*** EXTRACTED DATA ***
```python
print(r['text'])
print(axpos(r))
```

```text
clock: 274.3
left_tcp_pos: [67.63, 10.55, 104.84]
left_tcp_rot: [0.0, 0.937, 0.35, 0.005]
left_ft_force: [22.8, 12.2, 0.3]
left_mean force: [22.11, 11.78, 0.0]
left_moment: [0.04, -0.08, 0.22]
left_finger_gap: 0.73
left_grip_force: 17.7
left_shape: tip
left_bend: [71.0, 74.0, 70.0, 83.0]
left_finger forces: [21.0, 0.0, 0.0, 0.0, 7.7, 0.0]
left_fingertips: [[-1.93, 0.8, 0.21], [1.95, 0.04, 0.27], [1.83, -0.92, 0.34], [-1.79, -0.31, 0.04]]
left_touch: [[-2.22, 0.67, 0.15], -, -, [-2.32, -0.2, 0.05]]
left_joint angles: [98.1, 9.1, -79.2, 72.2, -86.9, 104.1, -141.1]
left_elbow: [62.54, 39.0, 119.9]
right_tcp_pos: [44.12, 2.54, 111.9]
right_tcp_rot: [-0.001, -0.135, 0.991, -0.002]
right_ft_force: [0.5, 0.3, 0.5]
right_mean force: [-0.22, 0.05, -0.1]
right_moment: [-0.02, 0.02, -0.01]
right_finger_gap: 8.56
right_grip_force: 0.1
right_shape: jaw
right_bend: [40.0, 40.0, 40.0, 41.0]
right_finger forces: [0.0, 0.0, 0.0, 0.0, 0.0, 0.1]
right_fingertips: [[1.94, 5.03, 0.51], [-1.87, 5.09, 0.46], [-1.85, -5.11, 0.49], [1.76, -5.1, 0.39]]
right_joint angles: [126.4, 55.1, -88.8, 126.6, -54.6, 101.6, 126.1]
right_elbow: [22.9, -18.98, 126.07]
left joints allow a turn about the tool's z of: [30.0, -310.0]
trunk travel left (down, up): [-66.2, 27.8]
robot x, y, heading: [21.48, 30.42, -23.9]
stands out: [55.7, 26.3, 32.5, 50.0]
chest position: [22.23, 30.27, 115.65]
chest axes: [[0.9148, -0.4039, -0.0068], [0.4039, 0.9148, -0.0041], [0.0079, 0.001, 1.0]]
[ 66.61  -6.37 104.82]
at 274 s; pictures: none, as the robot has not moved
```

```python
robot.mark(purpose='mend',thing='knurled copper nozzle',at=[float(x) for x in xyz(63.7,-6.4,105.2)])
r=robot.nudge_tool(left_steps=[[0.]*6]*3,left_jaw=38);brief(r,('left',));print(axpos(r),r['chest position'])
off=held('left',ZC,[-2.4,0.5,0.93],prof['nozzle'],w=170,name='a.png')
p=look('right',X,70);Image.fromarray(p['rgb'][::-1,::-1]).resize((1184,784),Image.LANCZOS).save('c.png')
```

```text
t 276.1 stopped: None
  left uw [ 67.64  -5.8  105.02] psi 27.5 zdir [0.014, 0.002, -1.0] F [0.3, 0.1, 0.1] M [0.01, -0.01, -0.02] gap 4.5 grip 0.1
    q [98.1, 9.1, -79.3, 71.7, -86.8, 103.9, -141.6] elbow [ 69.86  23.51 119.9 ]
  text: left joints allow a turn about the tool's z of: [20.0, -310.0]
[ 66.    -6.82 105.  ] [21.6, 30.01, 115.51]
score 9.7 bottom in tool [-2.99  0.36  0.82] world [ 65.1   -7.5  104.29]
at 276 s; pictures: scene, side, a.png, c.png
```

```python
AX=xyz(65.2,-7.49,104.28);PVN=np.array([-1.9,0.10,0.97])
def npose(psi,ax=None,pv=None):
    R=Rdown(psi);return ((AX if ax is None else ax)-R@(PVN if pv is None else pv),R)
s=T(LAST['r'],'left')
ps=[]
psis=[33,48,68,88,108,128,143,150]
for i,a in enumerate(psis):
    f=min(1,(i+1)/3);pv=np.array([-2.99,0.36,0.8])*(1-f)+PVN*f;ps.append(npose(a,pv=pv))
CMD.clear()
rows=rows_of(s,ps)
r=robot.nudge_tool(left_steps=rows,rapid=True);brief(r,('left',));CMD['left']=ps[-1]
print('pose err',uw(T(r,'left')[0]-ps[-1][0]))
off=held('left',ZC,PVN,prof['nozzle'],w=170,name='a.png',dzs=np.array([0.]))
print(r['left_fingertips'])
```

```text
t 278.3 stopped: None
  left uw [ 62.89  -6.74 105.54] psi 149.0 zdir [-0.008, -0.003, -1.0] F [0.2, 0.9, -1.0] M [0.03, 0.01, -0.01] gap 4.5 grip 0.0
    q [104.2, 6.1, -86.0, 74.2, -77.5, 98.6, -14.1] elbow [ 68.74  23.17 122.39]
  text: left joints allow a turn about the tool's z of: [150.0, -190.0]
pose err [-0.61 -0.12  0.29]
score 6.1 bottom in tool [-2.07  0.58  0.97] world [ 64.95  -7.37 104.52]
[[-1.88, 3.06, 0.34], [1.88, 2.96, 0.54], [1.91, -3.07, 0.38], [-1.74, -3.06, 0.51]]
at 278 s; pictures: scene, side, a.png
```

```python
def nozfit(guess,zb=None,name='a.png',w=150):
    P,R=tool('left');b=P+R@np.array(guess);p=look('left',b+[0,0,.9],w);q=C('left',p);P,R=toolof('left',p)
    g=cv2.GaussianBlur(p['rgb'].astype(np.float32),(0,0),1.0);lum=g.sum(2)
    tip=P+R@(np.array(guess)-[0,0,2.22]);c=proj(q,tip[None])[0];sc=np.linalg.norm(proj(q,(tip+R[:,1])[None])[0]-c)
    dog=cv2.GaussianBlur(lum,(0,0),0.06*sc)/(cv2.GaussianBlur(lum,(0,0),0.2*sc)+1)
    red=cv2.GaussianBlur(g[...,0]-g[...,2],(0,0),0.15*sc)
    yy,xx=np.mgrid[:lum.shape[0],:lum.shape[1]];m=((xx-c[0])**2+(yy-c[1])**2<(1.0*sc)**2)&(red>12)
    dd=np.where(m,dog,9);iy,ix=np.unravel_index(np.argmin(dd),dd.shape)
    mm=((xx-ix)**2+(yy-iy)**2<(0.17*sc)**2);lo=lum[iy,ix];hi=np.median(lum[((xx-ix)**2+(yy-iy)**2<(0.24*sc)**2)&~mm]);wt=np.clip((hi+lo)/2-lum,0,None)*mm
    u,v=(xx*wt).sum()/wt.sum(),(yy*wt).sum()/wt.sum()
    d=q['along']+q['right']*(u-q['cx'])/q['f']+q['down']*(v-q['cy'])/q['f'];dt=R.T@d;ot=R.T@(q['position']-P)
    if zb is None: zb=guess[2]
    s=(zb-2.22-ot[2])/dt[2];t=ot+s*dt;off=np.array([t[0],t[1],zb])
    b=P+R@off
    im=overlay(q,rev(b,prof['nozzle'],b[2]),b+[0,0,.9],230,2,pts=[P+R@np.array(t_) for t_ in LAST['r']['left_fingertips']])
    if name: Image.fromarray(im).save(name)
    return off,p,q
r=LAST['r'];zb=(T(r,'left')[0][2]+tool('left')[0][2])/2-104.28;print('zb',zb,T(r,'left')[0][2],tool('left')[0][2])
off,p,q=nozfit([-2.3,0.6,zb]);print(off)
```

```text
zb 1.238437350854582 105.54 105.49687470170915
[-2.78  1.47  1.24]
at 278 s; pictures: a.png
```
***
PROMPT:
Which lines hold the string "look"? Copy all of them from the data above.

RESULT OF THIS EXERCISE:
p=look('right',X,70);Image.fromarray(p['rgb'][::-1,::-1]).resize((1184,784),Image.LANCZOS).save('c.png')
    P,R=tool('left');b=P+R@np.array(guess);p=look('left',b+[0,0,.9],w);q=C('left',p);P,R=toolof('left',p)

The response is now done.